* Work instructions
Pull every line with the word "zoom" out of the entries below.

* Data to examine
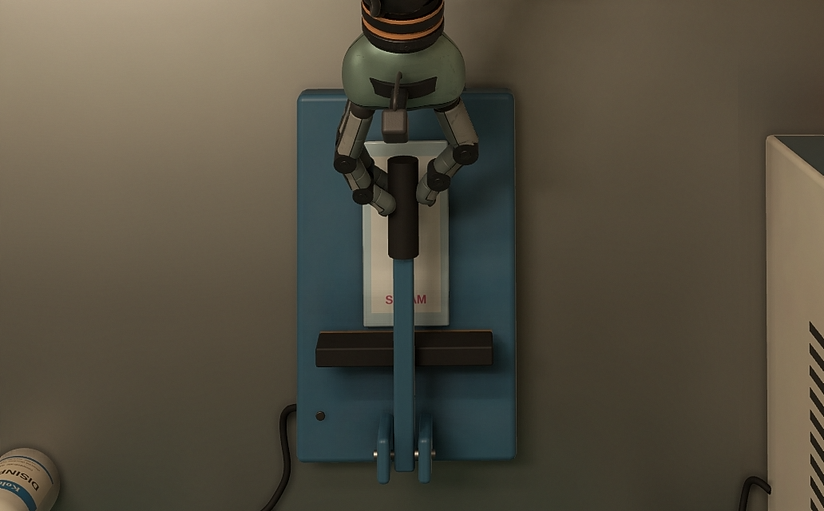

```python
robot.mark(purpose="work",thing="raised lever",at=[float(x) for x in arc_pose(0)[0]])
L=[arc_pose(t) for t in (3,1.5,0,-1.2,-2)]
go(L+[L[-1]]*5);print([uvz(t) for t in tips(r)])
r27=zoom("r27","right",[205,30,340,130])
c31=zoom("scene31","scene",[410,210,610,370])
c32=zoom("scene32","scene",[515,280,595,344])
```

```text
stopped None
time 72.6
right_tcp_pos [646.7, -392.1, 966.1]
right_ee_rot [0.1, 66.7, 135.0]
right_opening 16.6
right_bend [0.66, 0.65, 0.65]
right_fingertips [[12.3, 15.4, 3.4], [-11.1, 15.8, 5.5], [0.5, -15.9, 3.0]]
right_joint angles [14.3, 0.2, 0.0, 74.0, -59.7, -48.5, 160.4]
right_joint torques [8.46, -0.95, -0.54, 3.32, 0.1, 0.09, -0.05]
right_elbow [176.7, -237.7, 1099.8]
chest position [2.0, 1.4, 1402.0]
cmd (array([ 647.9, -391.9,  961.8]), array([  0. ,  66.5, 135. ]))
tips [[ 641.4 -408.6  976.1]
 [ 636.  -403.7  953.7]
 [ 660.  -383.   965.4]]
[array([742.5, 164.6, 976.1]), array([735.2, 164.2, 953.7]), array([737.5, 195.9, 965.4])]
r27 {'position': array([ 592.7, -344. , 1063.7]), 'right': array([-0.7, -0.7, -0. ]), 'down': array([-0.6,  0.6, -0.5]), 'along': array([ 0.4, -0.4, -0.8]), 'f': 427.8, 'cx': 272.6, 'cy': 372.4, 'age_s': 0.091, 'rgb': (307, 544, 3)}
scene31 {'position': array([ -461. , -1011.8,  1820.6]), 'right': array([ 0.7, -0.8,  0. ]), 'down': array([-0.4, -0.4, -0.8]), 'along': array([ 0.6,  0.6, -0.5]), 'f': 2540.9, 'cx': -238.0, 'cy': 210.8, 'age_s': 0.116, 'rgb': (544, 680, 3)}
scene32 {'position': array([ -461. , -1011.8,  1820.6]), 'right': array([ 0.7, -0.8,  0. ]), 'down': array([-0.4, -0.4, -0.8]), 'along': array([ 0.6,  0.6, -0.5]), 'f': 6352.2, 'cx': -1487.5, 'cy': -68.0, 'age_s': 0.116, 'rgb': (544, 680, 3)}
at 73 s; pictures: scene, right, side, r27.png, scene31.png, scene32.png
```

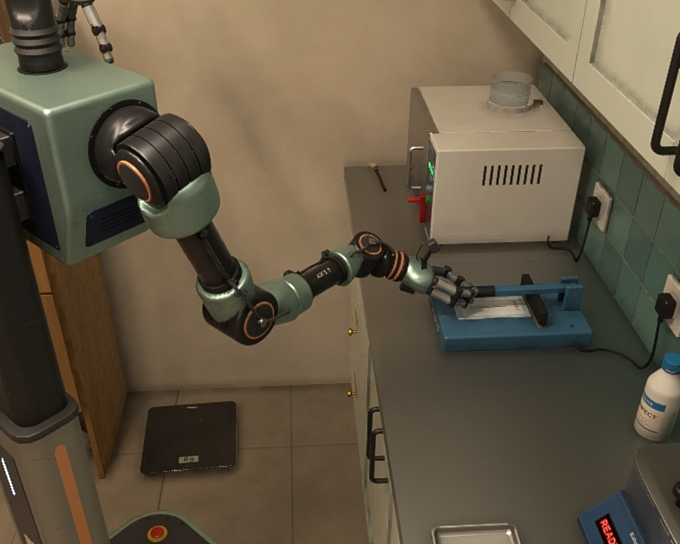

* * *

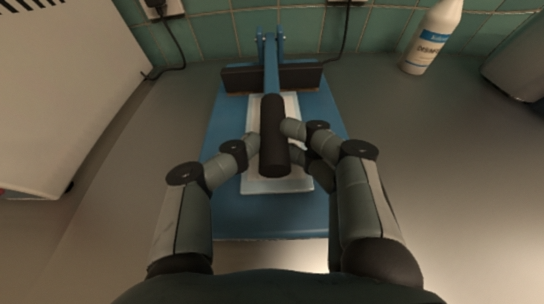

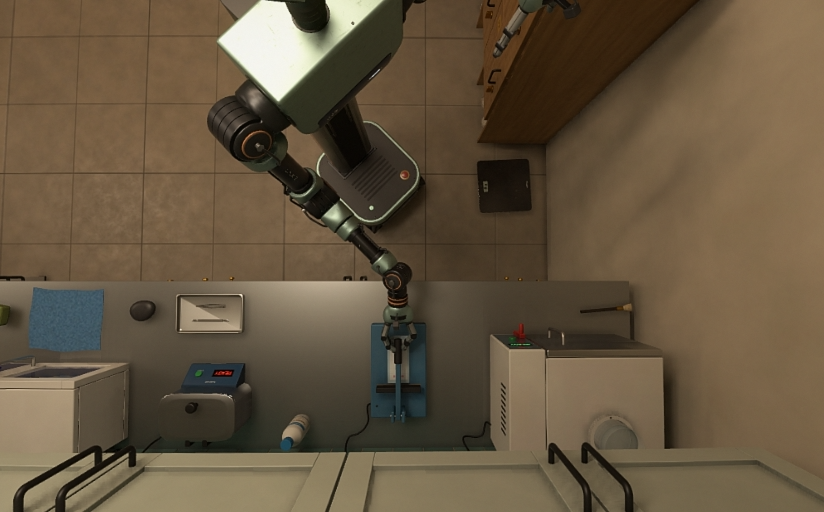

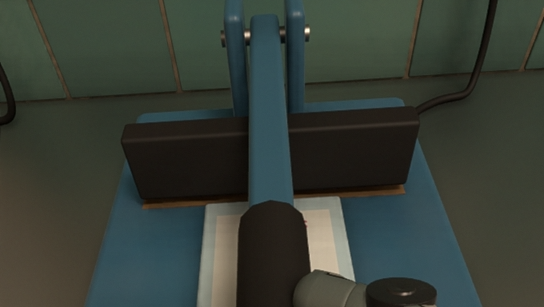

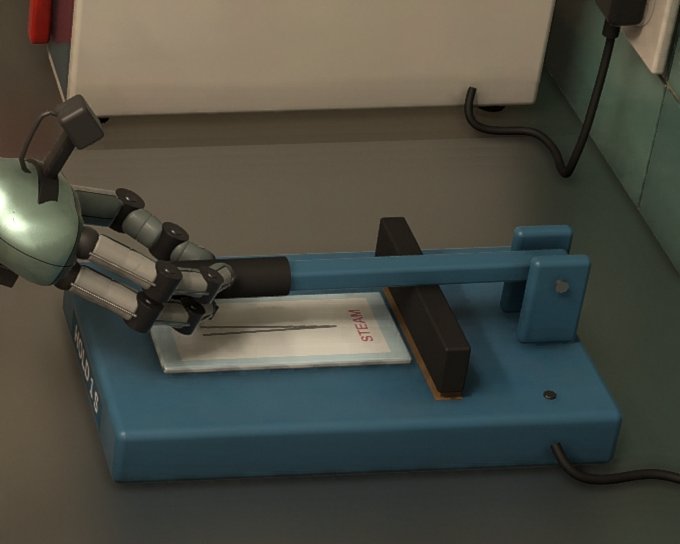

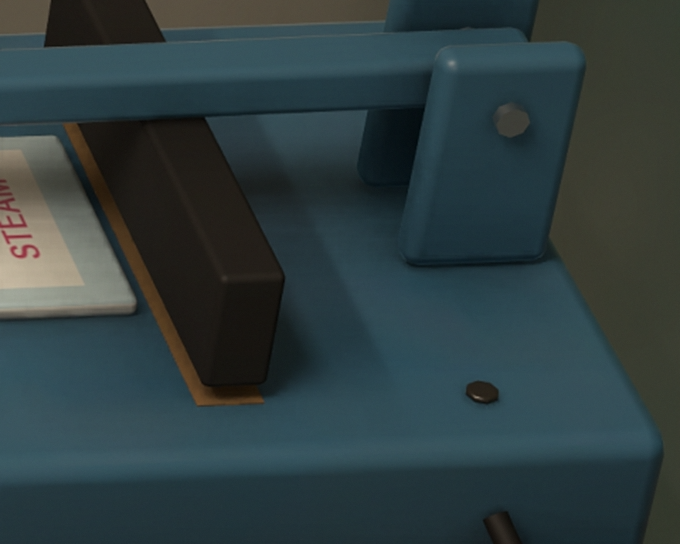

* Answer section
r27=zoom("r27","right",[205,30,340,130])
c31=zoom("scene31","scene",[410,210,610,370])
c32=zoom("scene32","scene",[515,280,595,344])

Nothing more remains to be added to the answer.